Some accountants are already using generative AI tools to help analyse historical financial data to make predictions about future trends.
AI algorithms can detect irregularities and anomalies in financial transactions, and they can automate the generation of financial reports, such as balance sheets and cash flow statements.
AI‑powered tools are also being used to assist in audits by analysing vast amounts of financial data to identify potential audit risks. They can enhance client service and support by answering common accounting‑related queries.
“AI has delivered many advantages, but there is a need for scepticism, because it does present challenges and ethical concerns,” says Anju De Alwis FCPA, managing director of Ultimate Access Education Institute and member of CPA Australia’s Ethics and Professional Standards Centre of Excellence.
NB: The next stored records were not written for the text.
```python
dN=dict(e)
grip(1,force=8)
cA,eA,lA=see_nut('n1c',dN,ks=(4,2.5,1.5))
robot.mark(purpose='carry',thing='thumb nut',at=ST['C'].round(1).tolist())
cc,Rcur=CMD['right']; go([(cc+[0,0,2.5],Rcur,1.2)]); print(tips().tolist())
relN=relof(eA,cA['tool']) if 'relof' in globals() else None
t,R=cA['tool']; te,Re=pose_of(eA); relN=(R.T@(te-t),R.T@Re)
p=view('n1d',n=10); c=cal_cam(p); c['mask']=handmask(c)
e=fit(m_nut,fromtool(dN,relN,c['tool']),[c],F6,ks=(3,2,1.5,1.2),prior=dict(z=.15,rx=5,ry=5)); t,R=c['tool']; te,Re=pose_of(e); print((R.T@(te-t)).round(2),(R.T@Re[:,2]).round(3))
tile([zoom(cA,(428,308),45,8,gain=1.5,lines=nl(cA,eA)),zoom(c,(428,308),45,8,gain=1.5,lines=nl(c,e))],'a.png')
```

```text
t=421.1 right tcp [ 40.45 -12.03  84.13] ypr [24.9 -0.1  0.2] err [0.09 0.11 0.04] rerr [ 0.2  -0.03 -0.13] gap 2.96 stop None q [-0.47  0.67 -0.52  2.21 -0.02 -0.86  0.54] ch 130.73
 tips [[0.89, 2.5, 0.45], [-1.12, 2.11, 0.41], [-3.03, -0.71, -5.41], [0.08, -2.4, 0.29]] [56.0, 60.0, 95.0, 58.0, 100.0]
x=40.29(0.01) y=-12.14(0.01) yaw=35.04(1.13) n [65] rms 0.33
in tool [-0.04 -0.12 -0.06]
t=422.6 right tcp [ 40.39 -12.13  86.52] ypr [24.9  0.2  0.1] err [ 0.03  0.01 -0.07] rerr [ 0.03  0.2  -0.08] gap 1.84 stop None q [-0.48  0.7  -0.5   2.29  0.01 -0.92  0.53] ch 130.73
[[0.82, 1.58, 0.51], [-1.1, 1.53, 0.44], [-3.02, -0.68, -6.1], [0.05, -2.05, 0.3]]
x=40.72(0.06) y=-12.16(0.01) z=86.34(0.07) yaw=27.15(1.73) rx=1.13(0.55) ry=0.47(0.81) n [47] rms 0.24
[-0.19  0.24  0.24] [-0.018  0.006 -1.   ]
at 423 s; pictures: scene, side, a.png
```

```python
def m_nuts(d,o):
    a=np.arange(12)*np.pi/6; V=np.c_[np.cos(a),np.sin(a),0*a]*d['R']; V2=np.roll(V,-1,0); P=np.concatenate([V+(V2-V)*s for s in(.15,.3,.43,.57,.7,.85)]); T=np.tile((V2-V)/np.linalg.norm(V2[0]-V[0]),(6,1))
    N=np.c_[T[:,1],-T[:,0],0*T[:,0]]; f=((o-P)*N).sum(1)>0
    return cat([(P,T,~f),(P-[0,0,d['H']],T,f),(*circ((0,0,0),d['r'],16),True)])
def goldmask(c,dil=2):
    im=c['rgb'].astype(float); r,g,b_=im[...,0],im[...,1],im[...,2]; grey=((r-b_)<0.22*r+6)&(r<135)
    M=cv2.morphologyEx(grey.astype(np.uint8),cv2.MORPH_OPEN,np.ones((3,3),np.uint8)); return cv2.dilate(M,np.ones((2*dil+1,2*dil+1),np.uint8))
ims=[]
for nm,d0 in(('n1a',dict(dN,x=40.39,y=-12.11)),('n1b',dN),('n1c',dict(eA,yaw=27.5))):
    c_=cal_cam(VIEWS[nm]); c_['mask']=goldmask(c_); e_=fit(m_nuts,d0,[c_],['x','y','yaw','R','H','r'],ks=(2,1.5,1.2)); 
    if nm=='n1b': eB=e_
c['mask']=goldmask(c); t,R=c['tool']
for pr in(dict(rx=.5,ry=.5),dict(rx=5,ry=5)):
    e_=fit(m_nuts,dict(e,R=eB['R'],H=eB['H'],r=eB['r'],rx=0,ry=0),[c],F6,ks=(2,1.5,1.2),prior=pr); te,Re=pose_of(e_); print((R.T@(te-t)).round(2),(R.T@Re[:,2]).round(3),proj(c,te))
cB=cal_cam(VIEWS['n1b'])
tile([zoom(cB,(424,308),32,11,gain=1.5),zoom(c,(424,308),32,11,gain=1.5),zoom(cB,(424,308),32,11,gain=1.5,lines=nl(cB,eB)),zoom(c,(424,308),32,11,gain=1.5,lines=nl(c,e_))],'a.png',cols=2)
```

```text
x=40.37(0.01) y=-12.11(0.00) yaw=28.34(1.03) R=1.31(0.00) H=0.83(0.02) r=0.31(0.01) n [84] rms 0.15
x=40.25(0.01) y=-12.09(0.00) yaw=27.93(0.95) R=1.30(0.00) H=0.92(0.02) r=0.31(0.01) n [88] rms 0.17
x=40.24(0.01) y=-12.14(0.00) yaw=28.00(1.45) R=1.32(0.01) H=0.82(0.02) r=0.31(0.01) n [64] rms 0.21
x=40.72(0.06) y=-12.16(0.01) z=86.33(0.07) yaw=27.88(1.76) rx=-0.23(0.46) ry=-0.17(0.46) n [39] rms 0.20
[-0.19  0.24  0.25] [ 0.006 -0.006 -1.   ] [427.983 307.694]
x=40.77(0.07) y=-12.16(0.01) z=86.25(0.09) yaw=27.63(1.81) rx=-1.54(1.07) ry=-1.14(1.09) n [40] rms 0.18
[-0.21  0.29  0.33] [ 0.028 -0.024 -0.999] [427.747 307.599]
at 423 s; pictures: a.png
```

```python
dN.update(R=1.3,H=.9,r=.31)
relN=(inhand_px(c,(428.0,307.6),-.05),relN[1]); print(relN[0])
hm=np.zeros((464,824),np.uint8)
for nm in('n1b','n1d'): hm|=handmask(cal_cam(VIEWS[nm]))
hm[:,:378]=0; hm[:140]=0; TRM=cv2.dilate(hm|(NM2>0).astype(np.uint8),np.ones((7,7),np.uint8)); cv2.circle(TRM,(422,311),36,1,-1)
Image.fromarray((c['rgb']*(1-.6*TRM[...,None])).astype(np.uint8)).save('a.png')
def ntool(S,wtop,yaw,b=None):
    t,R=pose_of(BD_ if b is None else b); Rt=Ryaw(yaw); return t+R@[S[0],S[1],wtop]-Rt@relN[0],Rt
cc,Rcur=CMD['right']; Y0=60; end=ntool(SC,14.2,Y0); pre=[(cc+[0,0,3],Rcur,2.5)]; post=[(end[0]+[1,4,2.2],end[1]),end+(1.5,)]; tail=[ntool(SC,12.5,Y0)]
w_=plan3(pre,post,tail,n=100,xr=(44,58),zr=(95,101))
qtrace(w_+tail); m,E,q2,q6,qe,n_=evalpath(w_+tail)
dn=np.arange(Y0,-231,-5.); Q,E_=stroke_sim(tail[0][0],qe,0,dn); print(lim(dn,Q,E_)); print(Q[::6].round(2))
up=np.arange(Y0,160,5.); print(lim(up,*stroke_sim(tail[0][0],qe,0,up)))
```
These concerns include data privacy and security, bias and discrimination, trust and the role of human judgement. If generative AI tools are “black boxes”, how can the validity of their answers be evaluated properly?
“We have AI that we know works, but we can’t explain precisely why,” says Dr Simon Longstaff AO FCPA, executive director of The Ethics Centre.
“That’s because the way the large language models and other systems operate means they can be trained to produce a result. However, it’s not like an older form of computer logic, where you could see that A leads to B leads to C.
“We don’t have ‘explainable AI’ at the moment,” Longstaff adds. “People are trying to work out how to interrogate what’s happening, or to create systems that can be explained, but it means we are currently using things that we don’t fully understand in terms of their internal operations.”
Regulation has always required appropriate levels of governance around technology. When personally identifiable information is involved, for example, there are regulations that dictate what companies must and must not do.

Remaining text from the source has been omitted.